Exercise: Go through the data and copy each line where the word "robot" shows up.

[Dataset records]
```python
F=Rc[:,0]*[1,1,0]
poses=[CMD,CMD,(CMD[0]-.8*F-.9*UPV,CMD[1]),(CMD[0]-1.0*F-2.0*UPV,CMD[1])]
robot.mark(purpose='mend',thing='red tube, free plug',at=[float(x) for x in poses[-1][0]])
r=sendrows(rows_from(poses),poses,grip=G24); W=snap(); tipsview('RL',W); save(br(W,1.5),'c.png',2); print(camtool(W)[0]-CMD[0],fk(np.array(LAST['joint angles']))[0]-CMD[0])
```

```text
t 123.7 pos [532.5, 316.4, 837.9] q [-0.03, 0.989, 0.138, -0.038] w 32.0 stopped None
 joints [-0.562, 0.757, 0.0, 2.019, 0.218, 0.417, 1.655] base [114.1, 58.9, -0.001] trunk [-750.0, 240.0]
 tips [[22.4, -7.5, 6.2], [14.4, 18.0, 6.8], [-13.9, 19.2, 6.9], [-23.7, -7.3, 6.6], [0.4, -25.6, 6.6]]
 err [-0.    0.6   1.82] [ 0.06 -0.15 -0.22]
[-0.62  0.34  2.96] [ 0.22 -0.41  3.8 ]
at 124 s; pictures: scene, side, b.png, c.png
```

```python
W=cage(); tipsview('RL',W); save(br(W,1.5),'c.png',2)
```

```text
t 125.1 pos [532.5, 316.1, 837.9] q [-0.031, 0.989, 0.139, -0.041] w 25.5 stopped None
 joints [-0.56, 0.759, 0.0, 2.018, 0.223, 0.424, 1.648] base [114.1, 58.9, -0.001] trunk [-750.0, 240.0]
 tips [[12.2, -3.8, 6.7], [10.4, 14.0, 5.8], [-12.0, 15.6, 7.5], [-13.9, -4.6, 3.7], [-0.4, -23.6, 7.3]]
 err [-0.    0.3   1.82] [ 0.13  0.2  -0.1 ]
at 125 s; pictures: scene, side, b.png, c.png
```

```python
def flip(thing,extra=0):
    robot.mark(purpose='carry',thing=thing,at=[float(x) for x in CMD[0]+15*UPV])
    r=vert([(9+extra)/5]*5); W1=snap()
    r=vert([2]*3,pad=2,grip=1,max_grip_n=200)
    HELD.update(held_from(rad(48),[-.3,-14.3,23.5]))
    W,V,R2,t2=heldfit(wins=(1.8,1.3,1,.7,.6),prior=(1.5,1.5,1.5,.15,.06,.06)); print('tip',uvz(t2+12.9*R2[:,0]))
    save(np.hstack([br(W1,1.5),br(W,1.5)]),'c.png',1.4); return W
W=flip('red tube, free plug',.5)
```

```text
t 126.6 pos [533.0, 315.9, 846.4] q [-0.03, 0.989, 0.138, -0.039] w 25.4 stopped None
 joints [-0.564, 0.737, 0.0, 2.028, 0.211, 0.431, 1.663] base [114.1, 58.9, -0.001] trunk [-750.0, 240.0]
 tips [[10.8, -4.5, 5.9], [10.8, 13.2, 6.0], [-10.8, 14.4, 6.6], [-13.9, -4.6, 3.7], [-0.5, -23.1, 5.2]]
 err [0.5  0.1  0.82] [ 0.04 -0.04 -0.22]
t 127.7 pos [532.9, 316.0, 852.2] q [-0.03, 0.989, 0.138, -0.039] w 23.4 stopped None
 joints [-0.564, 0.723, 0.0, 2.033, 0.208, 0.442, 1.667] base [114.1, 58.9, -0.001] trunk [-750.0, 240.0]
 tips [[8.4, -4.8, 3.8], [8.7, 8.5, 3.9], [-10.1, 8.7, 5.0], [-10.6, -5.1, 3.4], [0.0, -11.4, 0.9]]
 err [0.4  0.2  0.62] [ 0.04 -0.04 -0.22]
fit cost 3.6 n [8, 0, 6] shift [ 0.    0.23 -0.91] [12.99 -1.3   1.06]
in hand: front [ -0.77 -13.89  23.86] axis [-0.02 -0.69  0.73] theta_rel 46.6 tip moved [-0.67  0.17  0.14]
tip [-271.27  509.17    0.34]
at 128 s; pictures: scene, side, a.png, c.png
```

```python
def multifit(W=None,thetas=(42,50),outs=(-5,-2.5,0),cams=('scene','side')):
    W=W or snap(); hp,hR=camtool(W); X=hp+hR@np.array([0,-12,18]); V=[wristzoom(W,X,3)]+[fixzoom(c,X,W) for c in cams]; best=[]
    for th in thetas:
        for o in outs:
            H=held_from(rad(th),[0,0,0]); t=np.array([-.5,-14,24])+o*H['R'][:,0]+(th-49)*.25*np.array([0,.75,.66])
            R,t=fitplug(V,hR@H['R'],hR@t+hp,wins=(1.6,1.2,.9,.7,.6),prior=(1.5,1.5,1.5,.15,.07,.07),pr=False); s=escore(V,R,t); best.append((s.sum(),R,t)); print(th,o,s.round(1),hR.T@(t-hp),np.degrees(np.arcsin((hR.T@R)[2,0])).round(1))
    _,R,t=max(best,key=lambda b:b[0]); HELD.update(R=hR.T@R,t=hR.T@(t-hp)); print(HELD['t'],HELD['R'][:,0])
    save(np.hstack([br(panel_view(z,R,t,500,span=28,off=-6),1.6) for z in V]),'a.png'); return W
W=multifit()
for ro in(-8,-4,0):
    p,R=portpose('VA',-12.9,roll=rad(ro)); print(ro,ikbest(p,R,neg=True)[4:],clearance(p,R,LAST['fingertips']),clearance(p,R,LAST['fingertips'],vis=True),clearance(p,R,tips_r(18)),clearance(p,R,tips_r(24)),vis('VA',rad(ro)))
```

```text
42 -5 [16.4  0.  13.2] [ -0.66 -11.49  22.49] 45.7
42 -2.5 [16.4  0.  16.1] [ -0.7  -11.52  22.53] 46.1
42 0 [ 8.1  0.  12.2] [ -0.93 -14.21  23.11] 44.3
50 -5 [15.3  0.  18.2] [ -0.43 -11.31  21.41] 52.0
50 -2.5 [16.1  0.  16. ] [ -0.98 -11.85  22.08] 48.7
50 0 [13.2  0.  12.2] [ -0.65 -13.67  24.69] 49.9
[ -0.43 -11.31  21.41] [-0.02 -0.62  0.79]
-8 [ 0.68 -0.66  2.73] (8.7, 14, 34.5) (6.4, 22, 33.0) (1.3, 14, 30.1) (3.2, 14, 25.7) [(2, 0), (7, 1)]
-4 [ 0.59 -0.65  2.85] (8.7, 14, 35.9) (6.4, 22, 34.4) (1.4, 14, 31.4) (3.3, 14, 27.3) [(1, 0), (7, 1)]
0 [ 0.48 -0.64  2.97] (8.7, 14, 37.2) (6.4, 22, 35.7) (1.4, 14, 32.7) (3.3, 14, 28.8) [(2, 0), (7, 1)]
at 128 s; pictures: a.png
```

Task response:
robot.mark(purpose='mend',thing='red tube, free plug',at=[float(x) for x in poses[-1][0]])
    robot.mark(purpose='carry',thing=thing,at=[float(x) for x in CMD[0]+15*UPV])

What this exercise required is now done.